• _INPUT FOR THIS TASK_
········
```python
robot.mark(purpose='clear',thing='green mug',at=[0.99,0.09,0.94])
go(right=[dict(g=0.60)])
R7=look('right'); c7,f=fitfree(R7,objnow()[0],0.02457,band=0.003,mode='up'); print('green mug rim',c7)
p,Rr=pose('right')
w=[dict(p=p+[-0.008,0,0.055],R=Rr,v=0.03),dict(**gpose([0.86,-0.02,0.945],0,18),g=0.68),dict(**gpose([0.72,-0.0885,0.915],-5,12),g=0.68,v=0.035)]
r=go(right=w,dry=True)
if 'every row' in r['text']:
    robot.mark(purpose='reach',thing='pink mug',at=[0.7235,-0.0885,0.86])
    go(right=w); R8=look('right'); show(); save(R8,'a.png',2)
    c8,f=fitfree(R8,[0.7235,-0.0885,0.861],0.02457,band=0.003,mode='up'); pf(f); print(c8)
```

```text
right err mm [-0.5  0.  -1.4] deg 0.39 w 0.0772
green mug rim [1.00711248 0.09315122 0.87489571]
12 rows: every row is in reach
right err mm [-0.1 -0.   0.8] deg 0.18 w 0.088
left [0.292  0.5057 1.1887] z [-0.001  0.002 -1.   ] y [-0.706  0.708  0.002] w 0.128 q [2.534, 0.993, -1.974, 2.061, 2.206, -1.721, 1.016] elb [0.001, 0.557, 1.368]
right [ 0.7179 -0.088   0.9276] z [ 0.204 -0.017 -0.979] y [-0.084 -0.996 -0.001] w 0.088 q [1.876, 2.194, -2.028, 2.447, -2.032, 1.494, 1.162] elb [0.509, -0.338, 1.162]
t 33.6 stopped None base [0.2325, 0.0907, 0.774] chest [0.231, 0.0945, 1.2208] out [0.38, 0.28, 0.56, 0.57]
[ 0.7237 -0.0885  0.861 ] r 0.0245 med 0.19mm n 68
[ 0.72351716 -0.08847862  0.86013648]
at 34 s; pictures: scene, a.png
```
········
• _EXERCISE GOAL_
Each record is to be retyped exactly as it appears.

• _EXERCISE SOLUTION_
```python
robot.mark(purpose='clear',thing='green mug',at=[0.99,0.09,0.94])
go(right=[dict(g=0.60)])
R7=look('right'); c7,f=fitfree(R7,objnow()[0],0.02457,band=0.003,mode='up'); print('green mug rim',c7)
p,Rr=pose('right')
w=[dict(p=p+[-0.008,0,0.055],R=Rr,v=0.03),dict(**gpose([0.86,-0.02,0.945],0,18),g=0.68),dict(**gpose([0.72,-0.0885,0.915],-5,12),g=0.68,v=0.035)]
r=go(right=w,dry=True)
if 'every row' in r['text']:
    robot.mark(purpose='reach',thing='pink mug',at=[0.7235,-0.0885,0.86])
    go(right=w); R8=look('right'); show(); save(R8,'a.png',2)
    c8,f=fitfree(R8,[0.7235,-0.0885,0.861],0.02457,band=0.003,mode='up'); pf(f); print(c8)
```

```text
right err mm [-0.5  0.  -1.4] deg 0.39 w 0.0772
green mug rim [1.00711248 0.09315122 0.87489571]
12 rows: every row is in reach
right err mm [-0.1 -0.   0.8] deg 0.18 w 0.088
left [0.292  0.5057 1.1887] z [-0.001  0.002 -1.   ] y [-0.706  0.708  0.002] w 0.128 q [2.534, 0.993, -1.974, 2.061, 2.206, -1.721, 1.016] elb [0.001, 0.557, 1.368]
right [ 0.7179 -0.088   0.9276] z [ 0.204 -0.017 -0.979] y [-0.084 -0.996 -0.001] w 0.088 q [1.876, 2.194, -2.028, 2.447, -2.032, 1.494, 1.162] elb [0.509, -0.338, 1.162]
t 33.6 stopped None base [0.2325, 0.0907, 0.774] chest [0.231, 0.0945, 1.2208] out [0.38, 0.28, 0.56, 0.57]
[ 0.7237 -0.0885  0.861 ] r 0.0245 med 0.19mm n 68
[ 0.72351716 -0.08847862  0.86013648]
at 34 s; pictures: scene, a.png
```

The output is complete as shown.